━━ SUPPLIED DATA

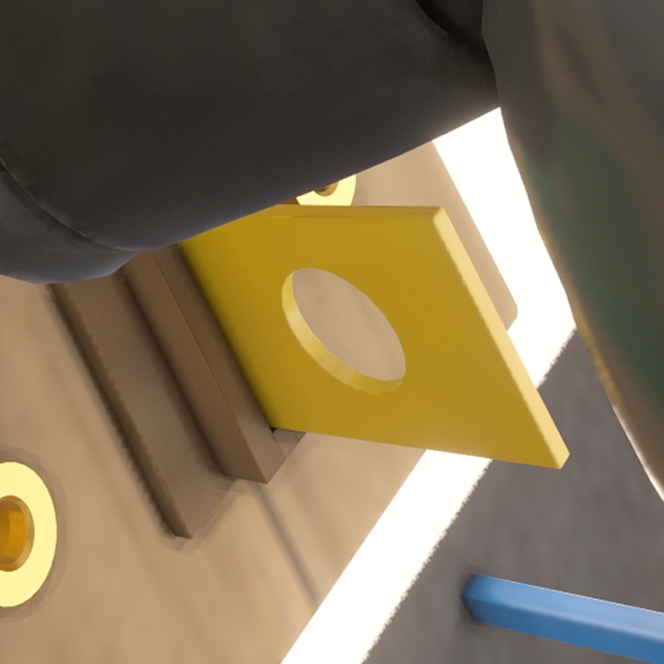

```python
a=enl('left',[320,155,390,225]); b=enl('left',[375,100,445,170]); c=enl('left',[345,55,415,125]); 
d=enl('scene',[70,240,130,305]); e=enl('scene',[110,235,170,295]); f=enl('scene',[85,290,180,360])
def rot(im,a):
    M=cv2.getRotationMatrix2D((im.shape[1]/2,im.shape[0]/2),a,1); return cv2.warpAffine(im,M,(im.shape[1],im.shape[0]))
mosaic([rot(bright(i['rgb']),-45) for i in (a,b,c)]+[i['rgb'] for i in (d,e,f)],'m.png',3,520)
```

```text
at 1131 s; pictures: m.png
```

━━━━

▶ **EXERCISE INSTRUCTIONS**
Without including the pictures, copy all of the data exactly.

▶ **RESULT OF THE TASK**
```python
a=enl('left',[320,155,390,225]); b=enl('left',[375,100,445,170]); c=enl('left',[345,55,415,125]); 
d=enl('scene',[70,240,130,305]); e=enl('scene',[110,235,170,295]); f=enl('scene',[85,290,180,360])
def rot(im,a):
    M=cv2.getRotationMatrix2D((im.shape[1]/2,im.shape[0]/2),a,1); return cv2.warpAffine(im,M,(im.shape[1],im.shape[0]))
mosaic([rot(bright(i['rgb']),-45) for i in (a,b,c)]+[i['rgb'] for i in (d,e,f)],'m.png',3,520)
```

```text
at 1131 s; pictures: m.png
```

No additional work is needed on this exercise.